One with a blowpipe moved aimlessly like all the others past the rim of the forest. A branch of one of the many bushes around there slowly cut his throat with a darkened chakram, and in going down with him, or her, it wasn't clear because of the darkness as well as the state of neglect, took the blowpipe and arrows, fastened it to the shoe-laces on her left boot, added the arrows to her own, and finally wiped her weapon clean on the ground, as the fresh blood splattered onto it appeared to shine brighter than dull steel in the eerie glow of this long and reddened night.
She then crawled into the rye grass that covered most of the clearing, fading into it, slowly floating within, meandering, moving confidently and contently like a shark swimming at ease in the open waters of the oceans. Compared to the numbers wandering about, hardly any bodies were lying on her path through the clearing. But like in the forest before, very few still carried the blowpipes they had used in their lifetime, if one dared to call it that, but several still had arrows and the fluffy seeds, which she bagged to add to those she had taken from the hut. Collecting carrion.
From time to time, she surfaced in the bushes that dotted the clearing here and there, to check the movements of the living, and to take new bearings, always closing in on the castle, but never head on, zigzagging instead. This way, no-one there could look down into the rye grass where it parted over the full length of her body. Approaching from the sides, one would have almost stepped on her before being able to see her hugging the ground in the high grass.
At every stop, she used the blowpipe to take out some of the grey monsters roaming the clearing in the distance, as far as she could hit their skulls on the first try, but not much closer. Those next to her, she left to carry on with whatever they were doing, careful not to leave a trail of bodies right in her own wake. There's always a larger fish to smell the left over crumbs of the bait that got carried away.

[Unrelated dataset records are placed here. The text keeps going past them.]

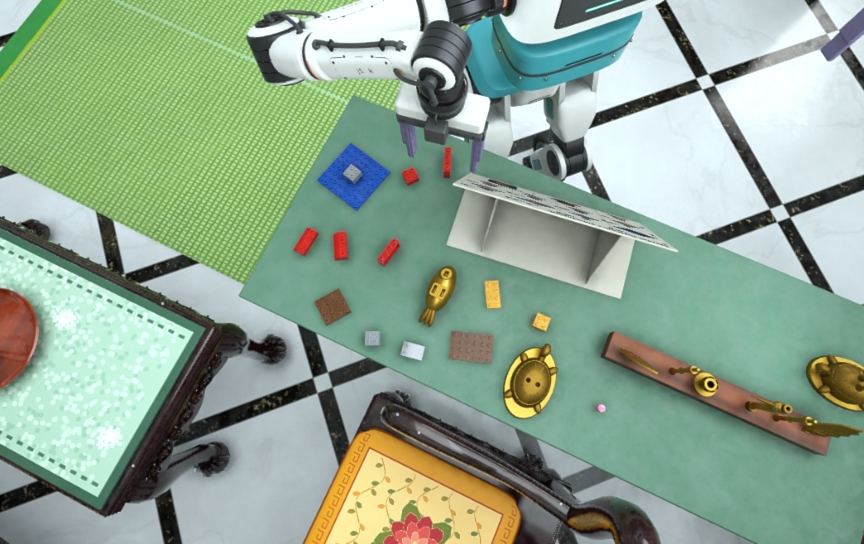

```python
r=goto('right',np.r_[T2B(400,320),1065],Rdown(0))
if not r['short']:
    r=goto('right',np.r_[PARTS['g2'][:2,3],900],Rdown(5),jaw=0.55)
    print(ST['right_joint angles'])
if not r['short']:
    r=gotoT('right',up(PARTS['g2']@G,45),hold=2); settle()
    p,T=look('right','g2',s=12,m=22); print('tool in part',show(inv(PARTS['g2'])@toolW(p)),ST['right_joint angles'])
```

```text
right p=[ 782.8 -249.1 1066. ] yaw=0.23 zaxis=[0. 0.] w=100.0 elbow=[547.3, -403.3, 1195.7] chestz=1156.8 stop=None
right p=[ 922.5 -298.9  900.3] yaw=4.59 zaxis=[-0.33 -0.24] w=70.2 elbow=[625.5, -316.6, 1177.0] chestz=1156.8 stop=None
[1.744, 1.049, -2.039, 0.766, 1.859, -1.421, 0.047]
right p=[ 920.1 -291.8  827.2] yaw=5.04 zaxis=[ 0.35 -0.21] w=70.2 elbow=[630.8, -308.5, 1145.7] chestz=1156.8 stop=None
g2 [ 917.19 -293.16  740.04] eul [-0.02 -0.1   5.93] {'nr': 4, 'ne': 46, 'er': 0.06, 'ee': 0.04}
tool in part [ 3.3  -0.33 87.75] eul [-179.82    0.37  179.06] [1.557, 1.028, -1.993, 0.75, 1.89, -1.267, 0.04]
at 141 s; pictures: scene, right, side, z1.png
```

Even if she hadn't been there, hadn't been doing what she did, there would still have been constant dying going on. On her second stop, she saw one who was walking shakily in small circles, almost pirouetting, as if he had lost all sense of direction. By the way the grass was trampled down in shifting cycles as he drifted around, which had forced her on a detour, orbiting far around him to get into the next bush, he must have been doing this for hours if not days.

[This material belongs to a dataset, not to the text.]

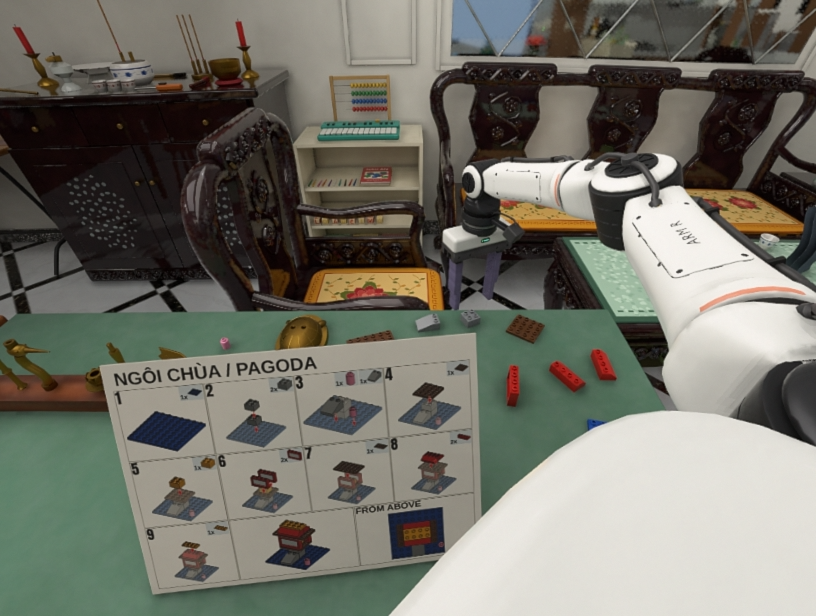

There, Gabrielle was frozen by the shock of discovering one walking right on towards her, but as the she-monster, this time, was about to enter the bush, she ran her open mouth onto a stub of a dry branch, while Gabrielle very slowly tried to slide backwards into the relative safety of the sea of grass. The being continued to walk on in vain as if nothing had happenned, and despite the audible crack of a breaking jawbone, but was held dangling on the branches by what was stuck in her face. Her eyelids were flickering rapidly, showing only the white of the eyes. The bush started to quiver from the continuing onslaught.
Gabrielle retreated slowly and carefully while she was intently focused on the immediate threat, and only the small danger of being smelled above all the stench of decay stopped her stomach from emptying itself right there and then. She closed her eyes briefly and pushed the feelings away before she relieved the creature with a poisoned arrow from a greater distance, out deeper in the grass. It hit just below the other's larynx, but she did not fall, though, she was merely left dangling quietly, and only so after a while.

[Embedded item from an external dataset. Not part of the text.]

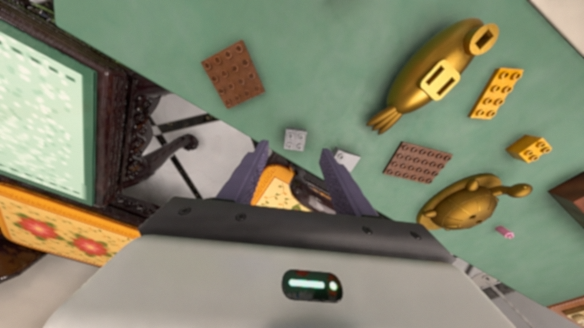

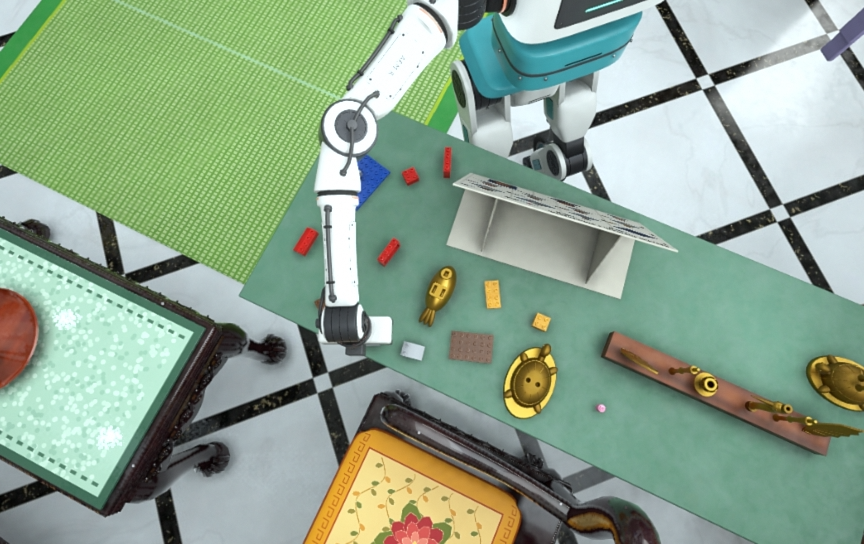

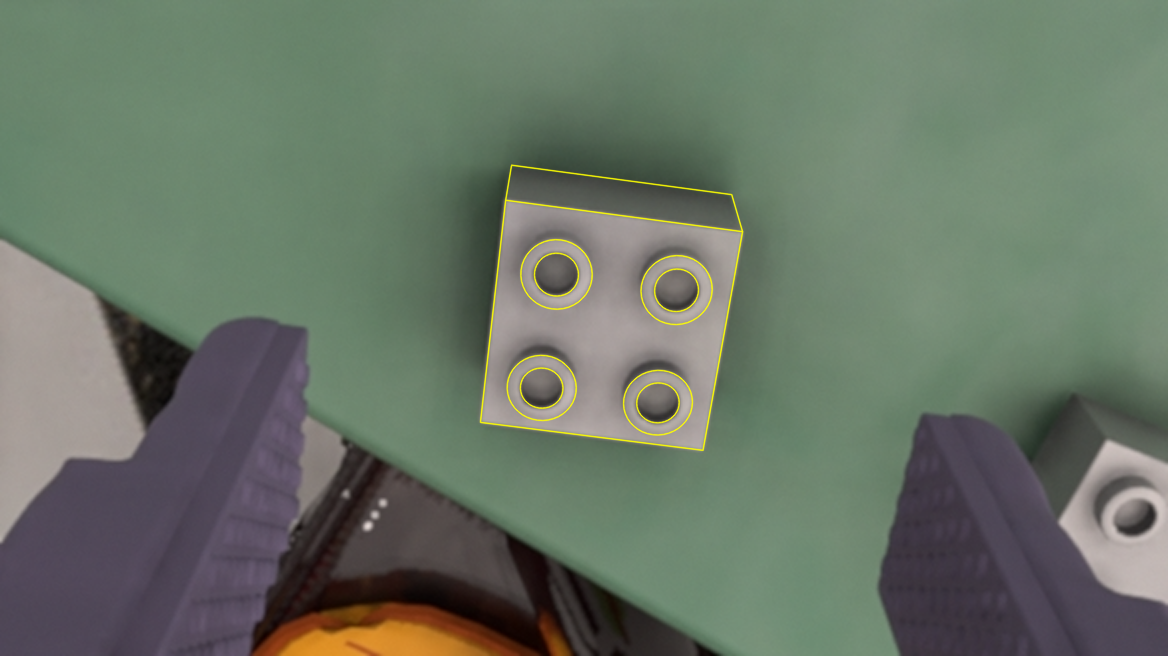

Gabrielle shook off the thoughts and continued on, finally even more determined. Turning back from within the next bush, she realized that she did no longer have to spare an arrow to end the endless pirouetting, too. He had already fallen without last aid.
Now she turned back again towards the levee that held the stinking muddy water surrounding the castle. There was one open crossing, a bridge that was as much in a state of decay as the castle itself, and everything else. Only two beams on both sides of the walkway were left, all the planks had been broken or had rotted away. Across both of them, a constant procession was going on, at least since she had first taken notice of it. Grey things walking in on one side, and out on the other. Some of them stood at the gate, several of those looked relatively fine, and a lot of them had jagged swords or blowpipes, mostly without the wider pipe at the end that silenced the blow. Gabrielle didn't want to find out whether they were waiting for unwelcome visitors, or just for eternity to arrive.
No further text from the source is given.